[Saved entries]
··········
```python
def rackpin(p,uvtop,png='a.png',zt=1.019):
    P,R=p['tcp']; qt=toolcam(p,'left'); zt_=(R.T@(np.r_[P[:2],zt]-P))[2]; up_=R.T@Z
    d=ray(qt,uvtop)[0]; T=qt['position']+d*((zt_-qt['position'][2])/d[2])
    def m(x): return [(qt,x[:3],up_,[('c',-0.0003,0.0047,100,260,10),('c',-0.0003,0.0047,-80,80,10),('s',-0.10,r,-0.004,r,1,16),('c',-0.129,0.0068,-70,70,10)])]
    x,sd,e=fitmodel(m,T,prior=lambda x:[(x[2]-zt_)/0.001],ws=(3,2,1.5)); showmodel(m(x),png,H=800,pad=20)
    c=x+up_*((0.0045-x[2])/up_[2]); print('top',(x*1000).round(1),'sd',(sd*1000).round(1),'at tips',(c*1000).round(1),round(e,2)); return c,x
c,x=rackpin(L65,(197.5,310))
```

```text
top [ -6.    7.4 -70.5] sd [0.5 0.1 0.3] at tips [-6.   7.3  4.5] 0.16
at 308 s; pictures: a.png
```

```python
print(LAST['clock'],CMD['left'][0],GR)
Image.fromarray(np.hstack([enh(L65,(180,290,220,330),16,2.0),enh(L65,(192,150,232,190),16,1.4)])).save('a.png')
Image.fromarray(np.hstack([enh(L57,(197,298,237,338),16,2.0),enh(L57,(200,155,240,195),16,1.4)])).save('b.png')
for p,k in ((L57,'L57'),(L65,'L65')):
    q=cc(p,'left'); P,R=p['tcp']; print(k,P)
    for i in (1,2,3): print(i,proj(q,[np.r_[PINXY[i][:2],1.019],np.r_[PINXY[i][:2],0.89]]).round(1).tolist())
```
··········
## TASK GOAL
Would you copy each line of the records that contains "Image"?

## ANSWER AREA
Image.fromarray(np.hstack([enh(L65,(180,290,220,330),16,2.0),enh(L65,(192,150,232,190),16,1.4)])).save('a.png')
Image.fromarray(np.hstack([enh(L57,(197,298,237,338),16,2.0),enh(L57,(200,155,240,195),16,1.4)])).save('b.png')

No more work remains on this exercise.